Monitoring of trogocytosis
The researchers suspected that variations in surface proteins on hematopoietic stem cells might influence their propensity to leave the bone marrow. In studies of hematopoietic stem cells isolated from mice, they found that a large subset of hematopoietic stem cells displayed surface proteins normally associated with macrophages, a type of immune cell. Moreover, hematopoietic stem cells with these surface proteins largely remained in the bone marrow, while those without the markers readily left the marrow when given drugs to stimulate hematopoietic stem cell mobilization.
After mixing hematopoietic stem cells with macrophages, the researchers found that some of them engaged in trogocytosis, a mechanism by which one cell type extracts membrane fractions from another cell type and incorporates them into its own membranes.

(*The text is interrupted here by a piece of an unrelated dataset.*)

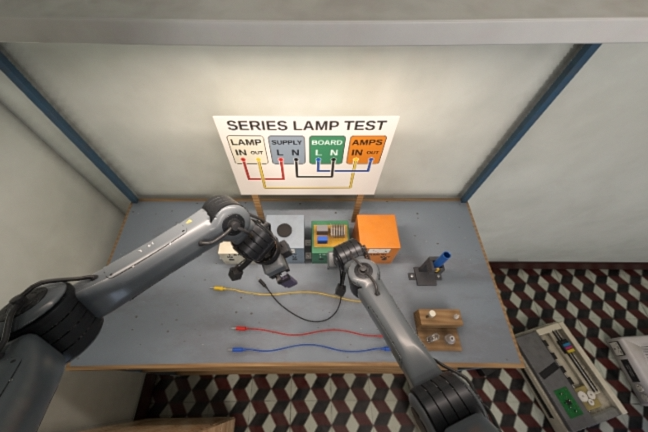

Hematopoietic stem cells that expressed high levels of the protein c-Kit on their surface were able to carry out trogocytosis, causing their membranes to fill with macrophage proteins, making them much more likely to remain in the bone marrow than other hematopoietic stem cells. The findings suggest that disrupting c-Kit would prevent trogocytosis, leading to more hematopoietic stem cells being mobilized and available for transplantation.

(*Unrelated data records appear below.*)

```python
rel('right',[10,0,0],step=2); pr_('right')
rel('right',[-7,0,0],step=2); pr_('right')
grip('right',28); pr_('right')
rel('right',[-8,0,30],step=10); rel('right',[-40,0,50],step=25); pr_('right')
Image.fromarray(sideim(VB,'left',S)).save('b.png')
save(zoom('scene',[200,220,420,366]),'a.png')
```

“Trogocytosis plays a role in regulating immune responses and other cellular systems, but this is the first time that stem cells have been seen to be involved in the process. We are still searching for the exact mechanism by which HSCs regulate trogocytosis,” said Dr. Gao, an assistant professor of pathology and laboratory medicine at the University of Wisconsin-Madison, Madison, Wisconsin.
The researchers plan to further investigate this process: “Our current efforts will look at other functions of trogocytosis in HSCs, including possible roles in blood regeneration, clearance of defective stem cells, and in hematologic malignancies,” Dr. Will added.

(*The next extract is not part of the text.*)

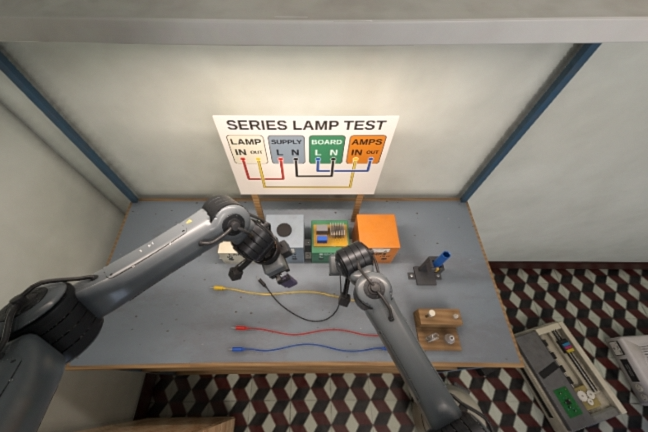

The study originated in the laboratory of the late Dr. Paul S. Frenette, a pioneer in hematopoietic stem cell research and founding director of the Ruth L. and David S. Gottesman Institute for Stem Cell Biology and Regenerative Medicine Research at Einstein. Other key collaborators included Dr. Randall S. Carpenter and Dr. Philip E. Boulais, both postdoctoral scientists at Einstein.
He Science The paper is titled, “Regulation of the hematopoietic stem cell pool by c-Kit-associated trogocytosis.” Other authors are Huihui Li, Ph.D., and Maria Maryanovich, Ph.D., both of Einstein, Christopher R. Marlein, Ph.D., of Einstein and FUJIFILM Diosynth Biotechnologies, Wilton, England, and Dachuan Zhang, Ph.D., of Einstein and Shanghai Jiao Tong University School of Medicine, Shanghai, China, Matthew Smith of the University of Wisconsin-Madison, and David J. Chung, M.D., Ph.D., of Memorial Sloan Kettering Cancer Center, New York, NY.
The study was supported by grants from the National Institutes of Health (U01DK116312, R01DK056638, R01DK112976, R01HL069438, DK10513, CA230756, R01HL157948, and R35CA253127).